The functions of {RprobitB} can be grouped into ones for data management, model fitting, and model evaluation, see the flowchart below. The package can be used for two different purposes: (a) estimation of a model for given data and (b) estimation of a model for simulated data. Simulation typically serves to assess the properties of estimation algorithms either for research or in a bootstrap like fashion. {RprobitB} supports these functions.

A typical workflow is as follows:

  1. Prepare a choice data set via the prepare_data() function or simulate data via simulate_choices() (true model parameters can be set as an RprobitB_parameter object). Both functions return an RprobitB_data object that can be fed into the estimation routine. The train_test() allows to optionally split the data into an estimation and a validation part. See the vignette on choice data for details.

  2. The estimation routine is called mcmc() (for Markov chain Monte Carlo) and returns an RprobitB_fit object. The transform_fit() function allows to change normalization of the model after a model has been fitted. See the vignettes on model fitting and on modeling heterogeneity.
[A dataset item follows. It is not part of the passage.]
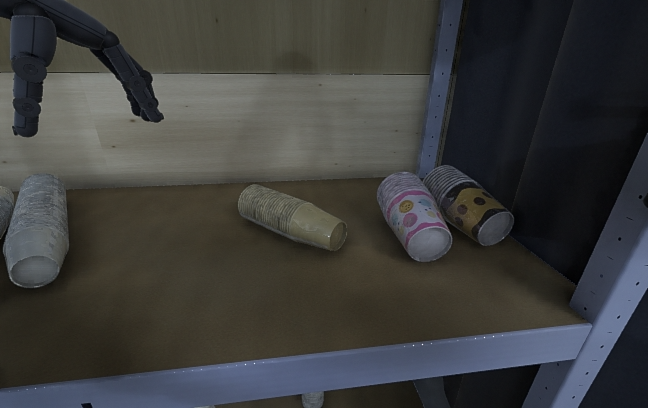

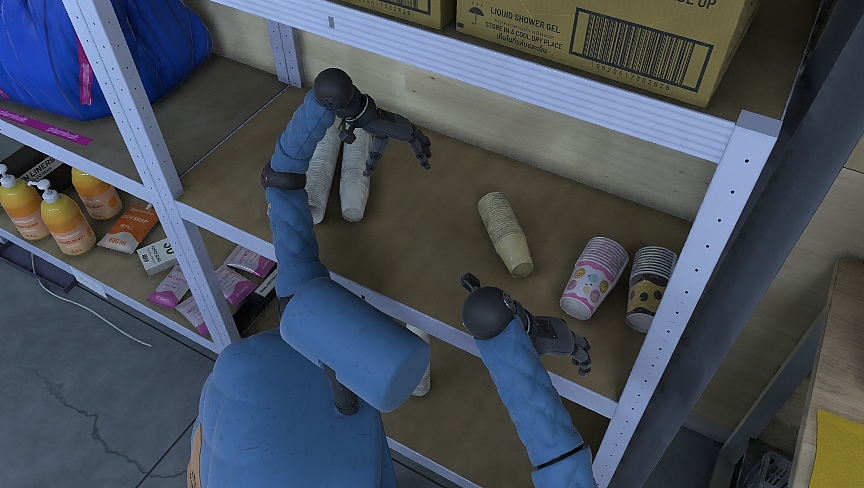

  3. The RprobitB_fit object can be fed into coef() to show the covariate effects on the choices and into predict() to compute choice probabilities and forecast choice behavior if choice characteristics would change, see the vignette on choice prediction.

  4. The function model_selection() compares arbitrary many competing RprobitB_fit objects by computing different model selection criteria, see the vignette on model selection.

The flowchart of {RprobitB}.

Printing the progress of computations

Per default, any function in {RprobitB} that takes more than a few seconds evaluation time prints the progress of the computations to the console. To hide these progress messages, set options("RprobitB_progress" = FALSE). To show them again, set options("RprobitB_progress" = TRUE).